The YWCA Durham, boasting approximately 80 staff members and 75 volunteers each year, knows only too well the importance of such face-to-face engagements. “Members of the management team meet on a regular basis and department directors and managers each hold regular staff meetings,” says Eva Martin Blythe, executive director.

Then there are internal newsletters. The YWCA publishes an internal newsletter and distributes it to all current and former staff, among others. With its ability to build organizational branding, encourage workplace culture and communicate key messages, the newsletter can play a strong role in internal communications strategies. “In the current world of e-mail overload,” explains Iddon, “paper-based newsletters have a real place in capturing people’s hearts.” As for content, the document should be informative and serious, yet fun to read. “And it should be stamped with your organization’s look and feel,” she adds.

At the Heart and Stroke Foundation of Canada’s national office, a monthly internal newsletter also helps keep the staff of 40 in the know. Due to their smaller size, communications initiatives need not be complex or on a large scale in order to meet the internal dialogue needs. Nevertheless, says assistant director of communications, Heather Rourke, a strategy that ensures employees remain informed about the various issues at the centre of the organization’s work is vital to their mission. “You really have to be aware of what other people are doing in related areas to help move your agenda forward,” she offers.

Balance is key

That said, the organization is constantly trying to balance the need to inform with the need not to burden or overwhelm unnecessarily. After all, Rourke explains, time is a precious commodity. “With the sheer volume of e-mails and meetings that people already have to deal with, we want to make sure that we’re providing people with information that’s timely and useful and that stands out enough so that they are able to see and absorb it.” Consequently, the office newsletter consists of a short series of bullets explaining the key priorities of the organization’s varied departments over a four- to six-week period. Should a staff member be interested in more detail, they can inquire further at their own discretion.

Be seen and heard

Other effective internal communication techniques are e-bulletins, suggestion boxes, an intranet, and employee recognition programs. In addition, taking the time, even on an ad hoc basis, to meet with staff members will lead to positive results. “Opportunities for people to interact in a relaxed social atmosphere - such as lunch with staff, regular pub nights - are also tremendously important,” says Iddon. And for those who claim their lack of resources or funding make it difficult to prioritize internal communications, many of those options can be organized with a low overhead. “Start with something simple,” says Scott. “Communicate in whatever way you can.”
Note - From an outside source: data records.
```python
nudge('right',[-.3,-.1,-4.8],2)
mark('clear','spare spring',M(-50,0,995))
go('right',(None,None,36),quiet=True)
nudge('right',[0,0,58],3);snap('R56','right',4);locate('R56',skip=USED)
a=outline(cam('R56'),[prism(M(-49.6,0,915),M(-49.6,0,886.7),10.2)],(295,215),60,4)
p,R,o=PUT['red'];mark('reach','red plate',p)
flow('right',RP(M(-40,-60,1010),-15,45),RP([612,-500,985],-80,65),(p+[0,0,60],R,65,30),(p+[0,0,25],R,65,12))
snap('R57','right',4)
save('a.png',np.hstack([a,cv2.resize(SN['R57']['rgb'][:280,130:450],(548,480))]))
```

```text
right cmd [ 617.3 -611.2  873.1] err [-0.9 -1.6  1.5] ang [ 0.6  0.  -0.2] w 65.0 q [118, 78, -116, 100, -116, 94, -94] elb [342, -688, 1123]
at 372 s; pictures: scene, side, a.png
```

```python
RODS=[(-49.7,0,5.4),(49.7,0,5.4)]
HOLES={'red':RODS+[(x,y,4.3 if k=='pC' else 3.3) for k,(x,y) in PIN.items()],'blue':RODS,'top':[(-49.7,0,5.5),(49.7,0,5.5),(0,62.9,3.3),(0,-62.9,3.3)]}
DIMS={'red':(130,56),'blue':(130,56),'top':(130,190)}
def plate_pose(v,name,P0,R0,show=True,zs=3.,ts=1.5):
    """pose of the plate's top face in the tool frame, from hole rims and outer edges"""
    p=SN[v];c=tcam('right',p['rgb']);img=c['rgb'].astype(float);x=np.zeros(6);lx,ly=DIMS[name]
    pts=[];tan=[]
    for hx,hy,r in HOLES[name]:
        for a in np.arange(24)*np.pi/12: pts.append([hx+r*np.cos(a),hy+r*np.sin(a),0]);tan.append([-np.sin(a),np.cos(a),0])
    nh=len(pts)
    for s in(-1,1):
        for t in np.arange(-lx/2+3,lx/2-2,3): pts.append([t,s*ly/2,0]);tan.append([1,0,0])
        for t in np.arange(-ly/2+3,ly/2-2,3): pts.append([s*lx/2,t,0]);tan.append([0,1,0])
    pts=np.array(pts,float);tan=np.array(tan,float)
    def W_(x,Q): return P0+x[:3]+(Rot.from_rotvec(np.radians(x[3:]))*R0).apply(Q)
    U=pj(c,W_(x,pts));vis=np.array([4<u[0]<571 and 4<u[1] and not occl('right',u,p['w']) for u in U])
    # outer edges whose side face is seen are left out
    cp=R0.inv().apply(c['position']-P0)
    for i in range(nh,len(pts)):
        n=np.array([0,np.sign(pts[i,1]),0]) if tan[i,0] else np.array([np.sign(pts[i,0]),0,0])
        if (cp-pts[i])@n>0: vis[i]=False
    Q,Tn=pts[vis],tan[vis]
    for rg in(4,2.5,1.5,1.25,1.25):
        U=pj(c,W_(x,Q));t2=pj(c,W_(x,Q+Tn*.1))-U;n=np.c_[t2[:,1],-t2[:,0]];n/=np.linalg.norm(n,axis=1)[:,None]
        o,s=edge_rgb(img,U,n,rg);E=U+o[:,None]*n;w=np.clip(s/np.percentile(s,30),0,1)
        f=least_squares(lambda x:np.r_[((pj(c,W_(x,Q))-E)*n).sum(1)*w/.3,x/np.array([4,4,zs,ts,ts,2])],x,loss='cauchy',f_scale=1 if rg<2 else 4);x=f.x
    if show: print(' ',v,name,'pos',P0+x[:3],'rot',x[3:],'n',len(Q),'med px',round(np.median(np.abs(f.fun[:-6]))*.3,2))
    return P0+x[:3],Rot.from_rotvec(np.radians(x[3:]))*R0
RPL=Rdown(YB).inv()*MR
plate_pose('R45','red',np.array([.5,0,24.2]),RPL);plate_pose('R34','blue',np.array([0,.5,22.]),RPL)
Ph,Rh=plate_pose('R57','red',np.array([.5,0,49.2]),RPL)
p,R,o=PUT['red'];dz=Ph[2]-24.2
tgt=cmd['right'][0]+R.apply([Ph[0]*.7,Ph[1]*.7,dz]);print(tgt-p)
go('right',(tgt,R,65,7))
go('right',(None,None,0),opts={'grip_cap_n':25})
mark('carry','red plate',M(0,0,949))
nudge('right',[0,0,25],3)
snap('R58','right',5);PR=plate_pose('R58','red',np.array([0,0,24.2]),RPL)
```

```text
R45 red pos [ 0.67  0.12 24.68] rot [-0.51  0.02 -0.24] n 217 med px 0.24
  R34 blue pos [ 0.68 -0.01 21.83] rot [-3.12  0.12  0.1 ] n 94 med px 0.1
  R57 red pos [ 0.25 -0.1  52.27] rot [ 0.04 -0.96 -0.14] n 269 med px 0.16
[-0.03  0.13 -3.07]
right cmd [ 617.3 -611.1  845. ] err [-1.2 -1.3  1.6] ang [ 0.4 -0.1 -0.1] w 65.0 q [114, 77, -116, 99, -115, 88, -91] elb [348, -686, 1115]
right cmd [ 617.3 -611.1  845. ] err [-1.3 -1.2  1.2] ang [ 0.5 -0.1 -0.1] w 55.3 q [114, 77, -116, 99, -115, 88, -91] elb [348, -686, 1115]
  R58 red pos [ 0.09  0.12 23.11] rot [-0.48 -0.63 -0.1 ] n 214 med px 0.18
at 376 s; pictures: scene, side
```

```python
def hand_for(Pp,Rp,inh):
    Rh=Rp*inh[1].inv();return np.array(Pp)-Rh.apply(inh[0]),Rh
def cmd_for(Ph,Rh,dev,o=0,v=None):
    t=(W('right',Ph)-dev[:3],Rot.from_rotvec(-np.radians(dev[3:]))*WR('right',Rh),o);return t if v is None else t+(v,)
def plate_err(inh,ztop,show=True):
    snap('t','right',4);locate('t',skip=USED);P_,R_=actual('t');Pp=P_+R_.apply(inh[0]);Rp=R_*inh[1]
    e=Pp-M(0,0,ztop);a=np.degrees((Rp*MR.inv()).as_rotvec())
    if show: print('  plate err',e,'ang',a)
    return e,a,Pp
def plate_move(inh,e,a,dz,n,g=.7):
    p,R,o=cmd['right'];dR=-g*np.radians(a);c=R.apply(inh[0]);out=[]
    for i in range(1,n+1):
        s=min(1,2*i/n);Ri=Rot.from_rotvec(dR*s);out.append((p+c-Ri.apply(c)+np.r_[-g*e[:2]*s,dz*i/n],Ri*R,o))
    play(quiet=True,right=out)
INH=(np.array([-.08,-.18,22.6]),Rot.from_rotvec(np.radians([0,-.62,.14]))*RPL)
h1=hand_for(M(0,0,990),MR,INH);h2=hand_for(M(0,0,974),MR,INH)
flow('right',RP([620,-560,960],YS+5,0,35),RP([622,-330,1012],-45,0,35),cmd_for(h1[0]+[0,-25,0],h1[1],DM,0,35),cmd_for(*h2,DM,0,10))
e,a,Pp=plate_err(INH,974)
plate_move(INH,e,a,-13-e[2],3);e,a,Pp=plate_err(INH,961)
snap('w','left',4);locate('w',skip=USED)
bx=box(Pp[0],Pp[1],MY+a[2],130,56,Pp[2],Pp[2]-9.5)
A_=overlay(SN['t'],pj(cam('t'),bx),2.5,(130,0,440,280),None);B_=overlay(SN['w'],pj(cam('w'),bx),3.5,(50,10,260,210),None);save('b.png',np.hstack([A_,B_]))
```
And be sure to keep in mind that effective communication is a two-way street. “The critical piece for me is not to make assumptions, but to find out what people need,” says Rourke. The best approach is to ask employees what they’d like to be offered - whether they’d prefer more or less e-mails, more or less meetings, and what kind of meetings or e-mails they’d appreciate. The feedback you solicit, Rourke adds, will help you modify and develop your communication plans, ensuring the information you provide is relevant and valuable.

Elisa Birnbaum is a freelance print and broadcast journalist living in Toronto.